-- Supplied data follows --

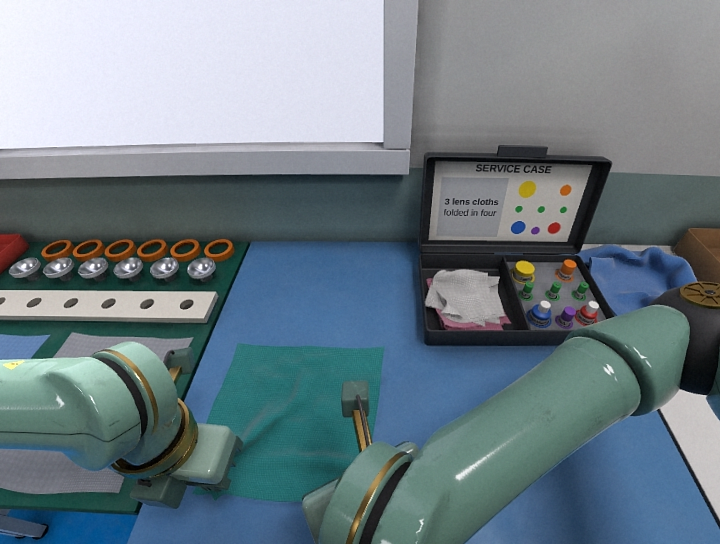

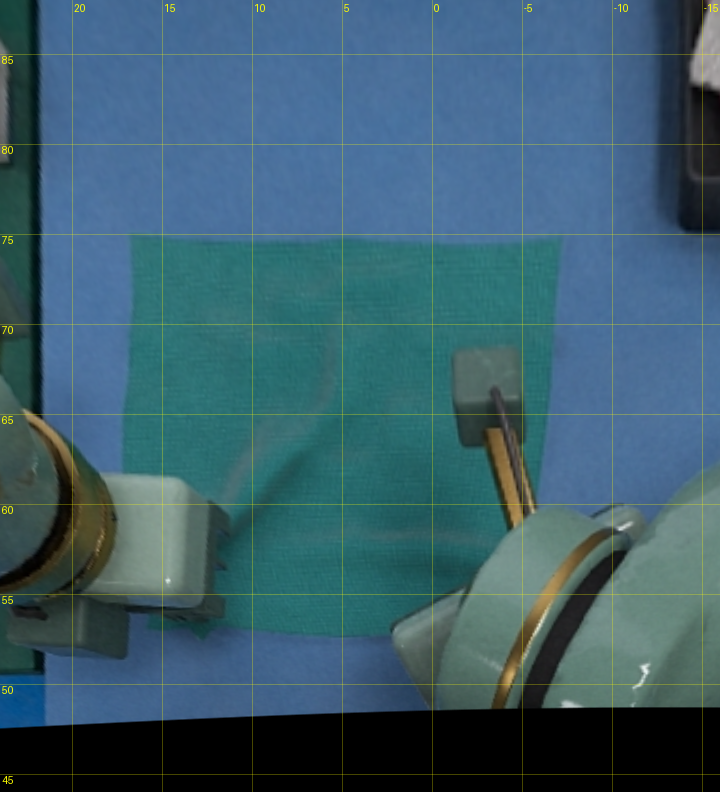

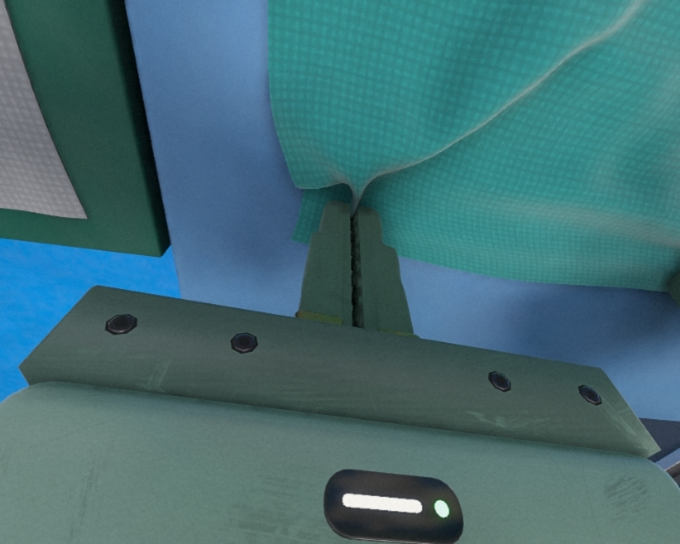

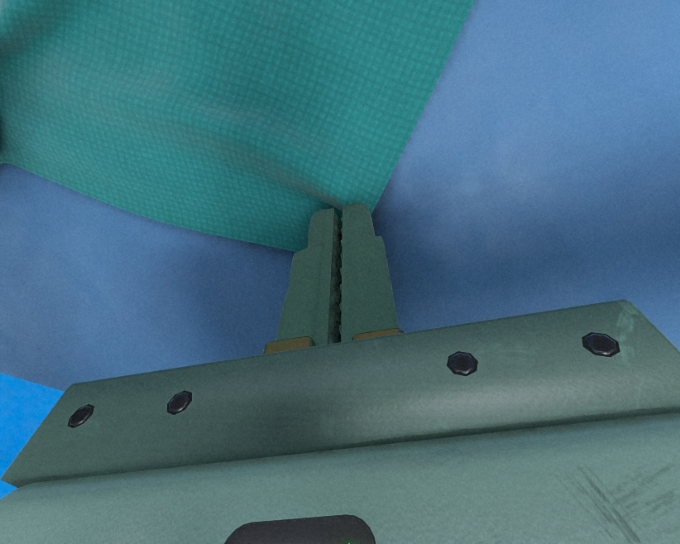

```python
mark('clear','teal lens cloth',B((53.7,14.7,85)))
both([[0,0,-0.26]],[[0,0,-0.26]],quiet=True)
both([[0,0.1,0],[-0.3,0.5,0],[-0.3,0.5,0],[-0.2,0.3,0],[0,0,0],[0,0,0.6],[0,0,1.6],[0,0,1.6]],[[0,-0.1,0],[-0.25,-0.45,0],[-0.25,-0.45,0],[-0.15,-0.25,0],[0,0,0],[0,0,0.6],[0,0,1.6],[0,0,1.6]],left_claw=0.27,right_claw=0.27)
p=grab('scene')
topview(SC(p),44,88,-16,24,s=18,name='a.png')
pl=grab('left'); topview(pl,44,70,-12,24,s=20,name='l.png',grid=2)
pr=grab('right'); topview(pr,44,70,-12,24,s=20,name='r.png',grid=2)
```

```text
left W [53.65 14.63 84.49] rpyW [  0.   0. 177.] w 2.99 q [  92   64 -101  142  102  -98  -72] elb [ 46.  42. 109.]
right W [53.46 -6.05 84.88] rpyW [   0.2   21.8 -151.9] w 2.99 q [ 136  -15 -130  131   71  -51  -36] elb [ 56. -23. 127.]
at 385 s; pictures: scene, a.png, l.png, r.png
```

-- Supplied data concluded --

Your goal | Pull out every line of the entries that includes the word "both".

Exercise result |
both([[0,0,-0.26]],[[0,0,-0.26]],quiet=True)
both([[0,0.1,0],[-0.3,0.5,0],[-0.3,0.5,0],[-0.2,0.3,0],[0,0,0],[0,0,0.6],[0,0,1.6],[0,0,1.6]],[[0,-0.1,0],[-0.25,-0.45,0],[-0.25,-0.45,0],[-0.15,-0.25,0],[0,0,0],[0,0,0.6],[0,0,1.6],[0,0,1.6]],left_claw=0.27,right_claw=0.27)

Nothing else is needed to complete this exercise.